Pièce de Jean-Loup Horwitz, mise en scène par Léonard Matton avec Magali Bros, Odile Cohen, Jean-Loup Horwitz.

Alors que le peintre Alain Laumonier est à son atelier, une femme arrive et prétend pouvoir lui apporter des informations sur ses parents. De plus, elle dit connaître son vrai prénom : Elia. Celui avec lequel il signe ses toiles. Désarçonné, il la met dehors.

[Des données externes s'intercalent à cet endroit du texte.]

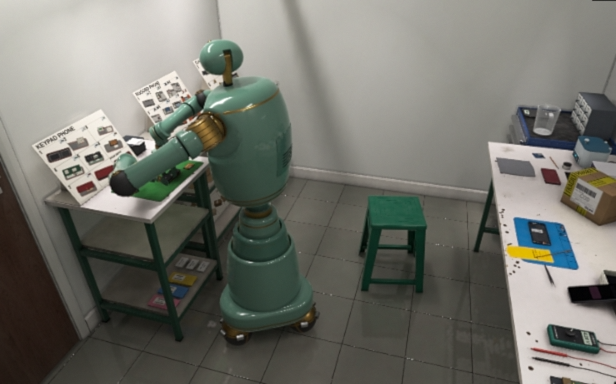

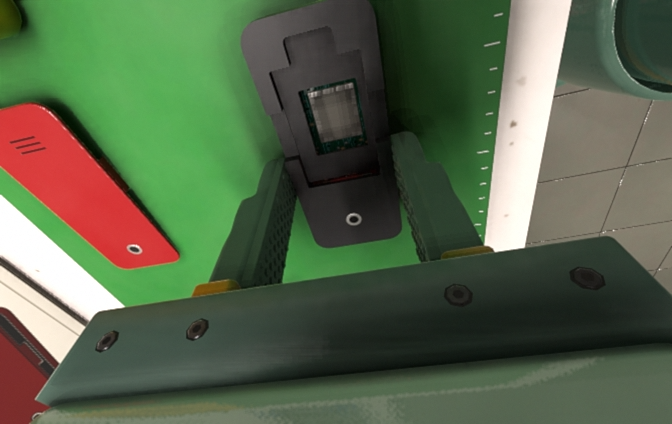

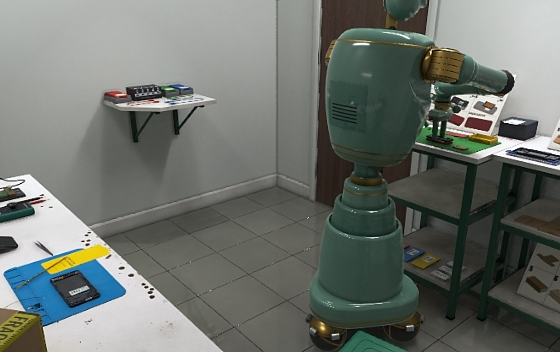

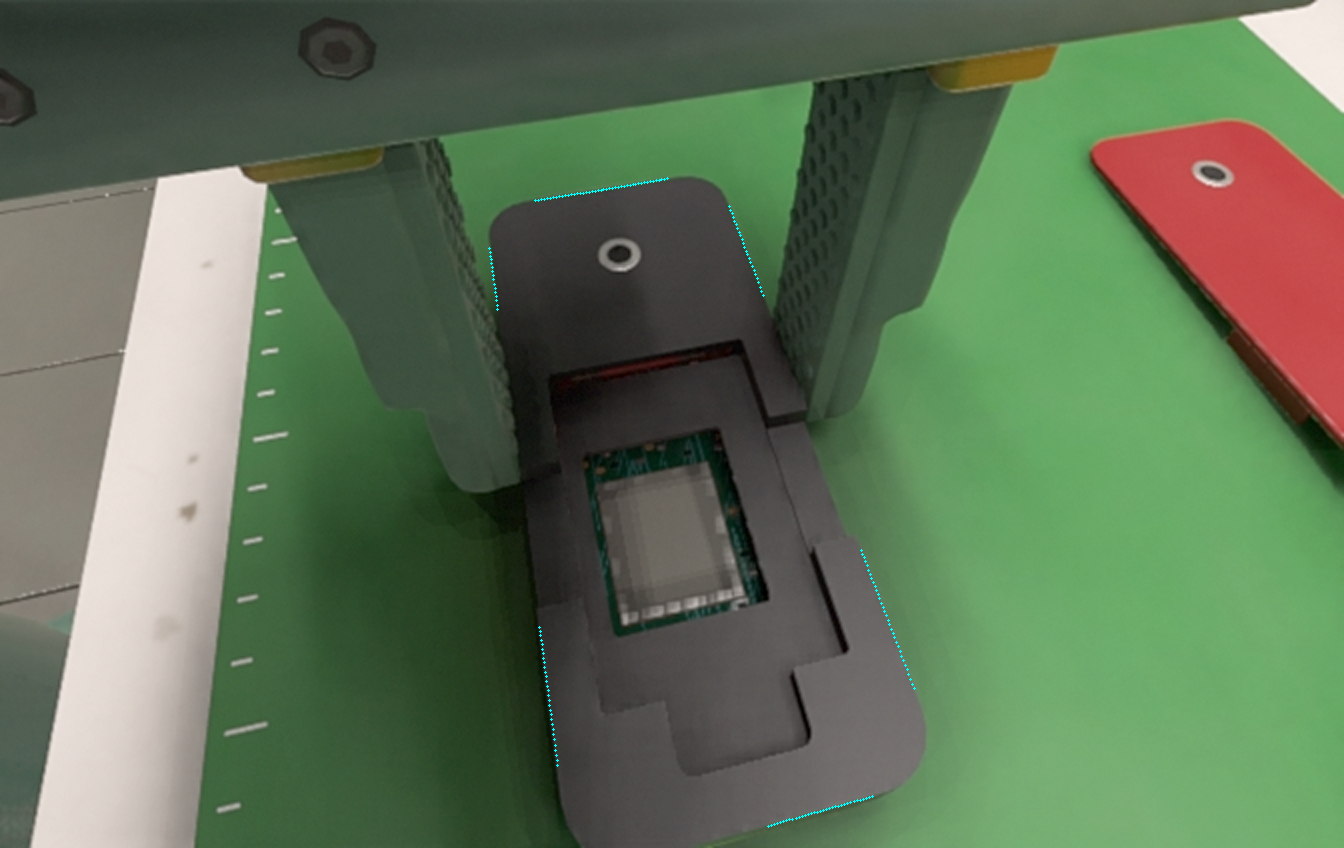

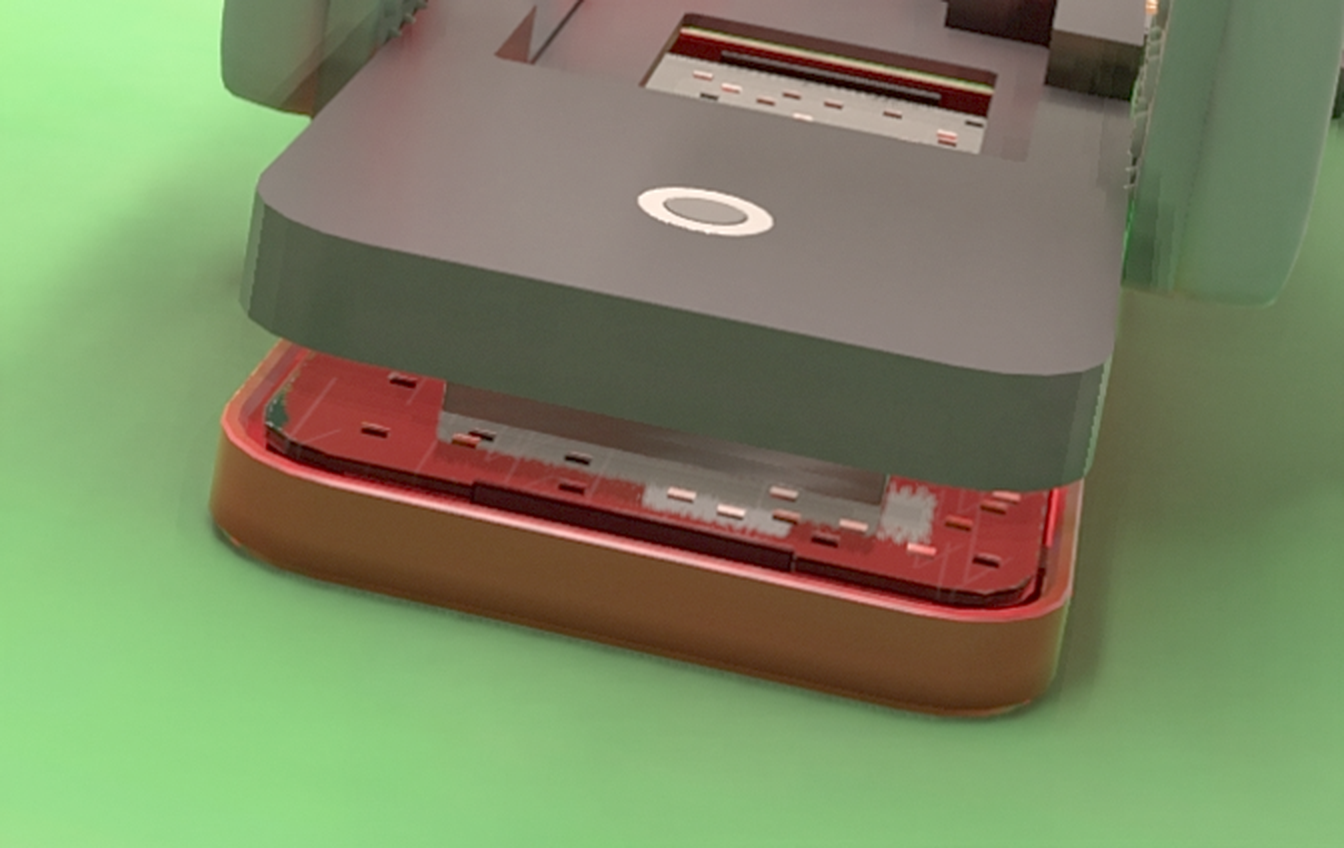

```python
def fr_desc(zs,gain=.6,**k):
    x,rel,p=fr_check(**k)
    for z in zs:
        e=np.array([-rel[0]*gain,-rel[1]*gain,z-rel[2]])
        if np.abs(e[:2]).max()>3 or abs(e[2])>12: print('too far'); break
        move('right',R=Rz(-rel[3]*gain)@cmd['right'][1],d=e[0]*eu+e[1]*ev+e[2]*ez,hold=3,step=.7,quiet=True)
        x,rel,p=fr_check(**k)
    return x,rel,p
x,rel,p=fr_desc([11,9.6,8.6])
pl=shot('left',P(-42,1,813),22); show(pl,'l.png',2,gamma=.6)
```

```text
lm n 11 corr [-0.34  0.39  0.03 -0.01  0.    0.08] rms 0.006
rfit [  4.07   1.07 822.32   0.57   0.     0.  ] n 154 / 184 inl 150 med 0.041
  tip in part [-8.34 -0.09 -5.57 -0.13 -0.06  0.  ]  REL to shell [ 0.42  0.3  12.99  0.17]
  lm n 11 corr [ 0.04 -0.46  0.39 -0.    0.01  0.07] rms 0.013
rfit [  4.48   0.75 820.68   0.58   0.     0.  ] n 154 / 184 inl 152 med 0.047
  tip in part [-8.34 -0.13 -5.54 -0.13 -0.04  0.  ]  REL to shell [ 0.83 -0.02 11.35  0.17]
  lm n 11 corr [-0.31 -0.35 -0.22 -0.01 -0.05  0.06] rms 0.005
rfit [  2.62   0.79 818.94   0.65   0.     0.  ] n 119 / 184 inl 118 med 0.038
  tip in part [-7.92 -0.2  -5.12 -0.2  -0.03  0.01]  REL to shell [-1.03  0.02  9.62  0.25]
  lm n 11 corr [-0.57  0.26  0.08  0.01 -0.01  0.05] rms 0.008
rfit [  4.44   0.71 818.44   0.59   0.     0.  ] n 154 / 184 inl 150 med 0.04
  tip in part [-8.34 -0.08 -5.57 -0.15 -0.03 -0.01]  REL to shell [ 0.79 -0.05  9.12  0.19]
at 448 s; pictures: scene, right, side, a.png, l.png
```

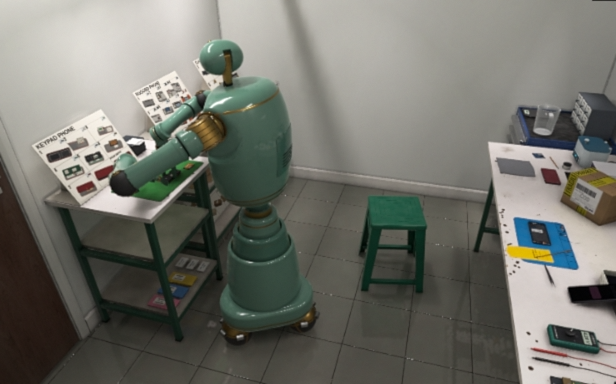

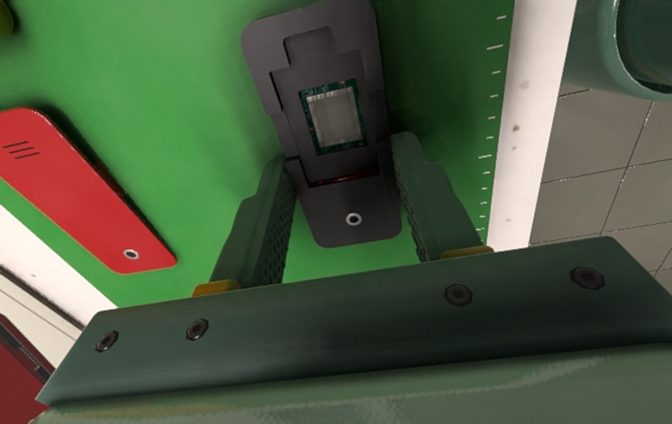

Commence alors la reconstitution de la vie de cet homme, livré très jeune à lui-même et qui a dû se fabriquer une identité, devenir à la fois pour les autres et pour lui, un faussaire. Le spectateur est invité à un jeu de piste sur la recherche de la vérité, à travers les souvenirs touchants ou douloureux.

Dans "Elia, généalogie d'un faussaire", Jean-Loup Horwitz a écrit le portrait de cet autodidacte qui a mis toute sa rage dans sa peinture. Et il l'incarne avec une vraie sincérité ainsi qu'une présence de tous les instants.

A ses côtés, l'excellente Odile Cohen est un modèle de sobriété, de sensibilité et de justesse. La perfection.

Enfin, dans de nombreux personnages qui jalonnent le parcours d'Elia, Magali Bros, formidable, fait une nouvelle fois preuve de ses immenses qualités que ce soit dans la comédie avec des rôles hauts en couleur ou dans la gravité.

Ces trois comédiens dirigés avec délicatesse par Léonard Matton, dans une mise en scène tout en nuances et contrastes, qui dessine des ambiance oniriques et envoûtantes ainsi qu'avec le concours des somptueux costumes de Chouchane Abello-Tcherpachian, nous font passer un très joli moment de théâtre.